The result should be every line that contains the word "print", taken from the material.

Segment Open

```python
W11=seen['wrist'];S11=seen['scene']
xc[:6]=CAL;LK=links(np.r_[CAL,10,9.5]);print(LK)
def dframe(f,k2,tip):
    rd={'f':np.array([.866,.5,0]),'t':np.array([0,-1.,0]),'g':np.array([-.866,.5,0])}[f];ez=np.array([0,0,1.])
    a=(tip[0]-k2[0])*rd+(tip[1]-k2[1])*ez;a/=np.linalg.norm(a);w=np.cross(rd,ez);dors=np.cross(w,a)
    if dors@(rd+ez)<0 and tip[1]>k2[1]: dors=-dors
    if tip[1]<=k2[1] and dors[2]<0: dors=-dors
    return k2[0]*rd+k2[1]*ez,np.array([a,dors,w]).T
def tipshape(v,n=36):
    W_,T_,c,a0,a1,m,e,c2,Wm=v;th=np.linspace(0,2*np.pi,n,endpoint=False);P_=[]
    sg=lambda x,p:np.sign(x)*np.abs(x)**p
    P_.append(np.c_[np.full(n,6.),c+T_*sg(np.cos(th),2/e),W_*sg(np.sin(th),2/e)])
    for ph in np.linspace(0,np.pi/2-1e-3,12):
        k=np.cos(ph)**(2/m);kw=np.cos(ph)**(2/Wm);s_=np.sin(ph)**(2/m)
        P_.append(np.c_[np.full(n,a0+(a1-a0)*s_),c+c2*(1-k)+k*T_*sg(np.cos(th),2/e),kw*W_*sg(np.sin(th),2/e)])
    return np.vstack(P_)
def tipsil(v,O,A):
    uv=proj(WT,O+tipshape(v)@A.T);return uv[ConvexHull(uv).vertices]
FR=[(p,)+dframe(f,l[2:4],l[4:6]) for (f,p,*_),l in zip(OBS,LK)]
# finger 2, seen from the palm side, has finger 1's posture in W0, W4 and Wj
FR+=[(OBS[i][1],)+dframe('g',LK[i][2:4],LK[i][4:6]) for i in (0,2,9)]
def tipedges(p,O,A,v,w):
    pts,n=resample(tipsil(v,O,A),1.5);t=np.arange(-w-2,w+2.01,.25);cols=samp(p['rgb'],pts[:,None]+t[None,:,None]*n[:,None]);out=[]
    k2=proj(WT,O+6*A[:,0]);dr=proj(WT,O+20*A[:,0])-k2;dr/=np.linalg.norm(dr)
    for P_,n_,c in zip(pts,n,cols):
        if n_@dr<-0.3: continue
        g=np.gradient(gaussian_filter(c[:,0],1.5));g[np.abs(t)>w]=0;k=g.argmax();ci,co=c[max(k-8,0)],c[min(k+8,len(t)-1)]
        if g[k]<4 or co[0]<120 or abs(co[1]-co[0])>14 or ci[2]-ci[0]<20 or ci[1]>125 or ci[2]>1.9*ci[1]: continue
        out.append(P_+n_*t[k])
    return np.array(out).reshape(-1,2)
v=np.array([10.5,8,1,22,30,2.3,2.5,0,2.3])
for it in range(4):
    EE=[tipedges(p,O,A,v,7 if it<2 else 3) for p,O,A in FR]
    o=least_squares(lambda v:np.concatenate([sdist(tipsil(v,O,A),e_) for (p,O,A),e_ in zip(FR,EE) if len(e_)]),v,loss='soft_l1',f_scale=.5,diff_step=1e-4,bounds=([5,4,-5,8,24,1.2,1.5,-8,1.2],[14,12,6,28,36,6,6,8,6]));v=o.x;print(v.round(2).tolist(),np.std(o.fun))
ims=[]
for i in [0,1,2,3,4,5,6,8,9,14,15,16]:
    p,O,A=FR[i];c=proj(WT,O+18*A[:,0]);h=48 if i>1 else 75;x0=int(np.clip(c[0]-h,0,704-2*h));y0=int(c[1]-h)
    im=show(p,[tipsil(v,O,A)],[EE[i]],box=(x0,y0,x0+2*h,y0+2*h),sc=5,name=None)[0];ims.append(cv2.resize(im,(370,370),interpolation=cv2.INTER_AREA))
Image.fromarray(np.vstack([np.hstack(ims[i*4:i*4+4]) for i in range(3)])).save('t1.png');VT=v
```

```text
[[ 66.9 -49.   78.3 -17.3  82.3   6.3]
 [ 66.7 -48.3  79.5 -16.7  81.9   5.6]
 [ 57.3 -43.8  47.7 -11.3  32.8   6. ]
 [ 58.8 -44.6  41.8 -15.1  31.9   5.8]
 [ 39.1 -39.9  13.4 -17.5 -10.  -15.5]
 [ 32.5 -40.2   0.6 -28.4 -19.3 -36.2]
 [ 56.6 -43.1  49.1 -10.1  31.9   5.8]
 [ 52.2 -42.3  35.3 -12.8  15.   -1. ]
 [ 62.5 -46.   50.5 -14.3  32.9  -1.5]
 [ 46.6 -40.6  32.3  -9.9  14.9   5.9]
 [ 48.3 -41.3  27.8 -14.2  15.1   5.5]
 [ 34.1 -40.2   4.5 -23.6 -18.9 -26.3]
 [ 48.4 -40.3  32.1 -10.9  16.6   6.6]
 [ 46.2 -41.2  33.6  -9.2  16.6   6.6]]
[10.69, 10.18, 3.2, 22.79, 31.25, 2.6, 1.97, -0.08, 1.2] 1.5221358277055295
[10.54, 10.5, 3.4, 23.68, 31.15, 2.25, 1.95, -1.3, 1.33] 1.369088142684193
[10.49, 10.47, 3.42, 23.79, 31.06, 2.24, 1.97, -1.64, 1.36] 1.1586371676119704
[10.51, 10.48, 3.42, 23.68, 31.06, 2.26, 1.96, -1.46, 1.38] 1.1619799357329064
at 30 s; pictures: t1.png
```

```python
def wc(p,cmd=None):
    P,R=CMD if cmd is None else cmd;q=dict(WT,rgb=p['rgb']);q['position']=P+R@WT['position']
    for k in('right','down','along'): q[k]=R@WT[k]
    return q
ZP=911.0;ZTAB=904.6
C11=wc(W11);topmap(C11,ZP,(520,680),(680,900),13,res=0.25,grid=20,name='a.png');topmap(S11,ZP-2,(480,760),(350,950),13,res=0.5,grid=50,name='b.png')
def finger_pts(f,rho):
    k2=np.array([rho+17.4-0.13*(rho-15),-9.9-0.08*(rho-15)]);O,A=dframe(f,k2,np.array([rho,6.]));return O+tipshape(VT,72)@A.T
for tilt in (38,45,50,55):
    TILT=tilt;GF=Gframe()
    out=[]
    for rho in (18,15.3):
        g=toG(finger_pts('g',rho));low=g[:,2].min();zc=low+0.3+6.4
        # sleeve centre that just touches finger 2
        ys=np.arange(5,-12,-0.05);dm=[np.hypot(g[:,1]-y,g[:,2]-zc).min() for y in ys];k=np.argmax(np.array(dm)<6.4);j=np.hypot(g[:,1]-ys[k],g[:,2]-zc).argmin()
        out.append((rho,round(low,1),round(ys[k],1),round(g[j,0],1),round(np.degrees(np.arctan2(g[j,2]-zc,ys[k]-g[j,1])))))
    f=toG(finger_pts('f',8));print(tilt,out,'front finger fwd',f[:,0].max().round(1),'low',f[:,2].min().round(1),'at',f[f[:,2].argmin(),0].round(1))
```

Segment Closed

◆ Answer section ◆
xc[:6]=CAL;LK=links(np.r_[CAL,10,9.5]);print(LK)
    o=least_squares(lambda v:np.concatenate([sdist(tipsil(v,O,A),e_) for (p,O,A),e_ in zip(FR,EE) if len(e_)]),v,loss='soft_l1',f_scale=.5,diff_step=1e-4,bounds=([5,4,-5,8,24,1.2,1.5,-8,1.2],[14,12,6,28,36,6,6,8,6]));v=o.x;print(v.round(2).tolist(),np.std(o.fun))
    f=toG(finger_pts('f',8));print(tilt,out,'front finger fwd',f[:,0].max().round(1),'low',f[:,2].min().round(1),'at',f[f[:,2].argmin(),0].round(1))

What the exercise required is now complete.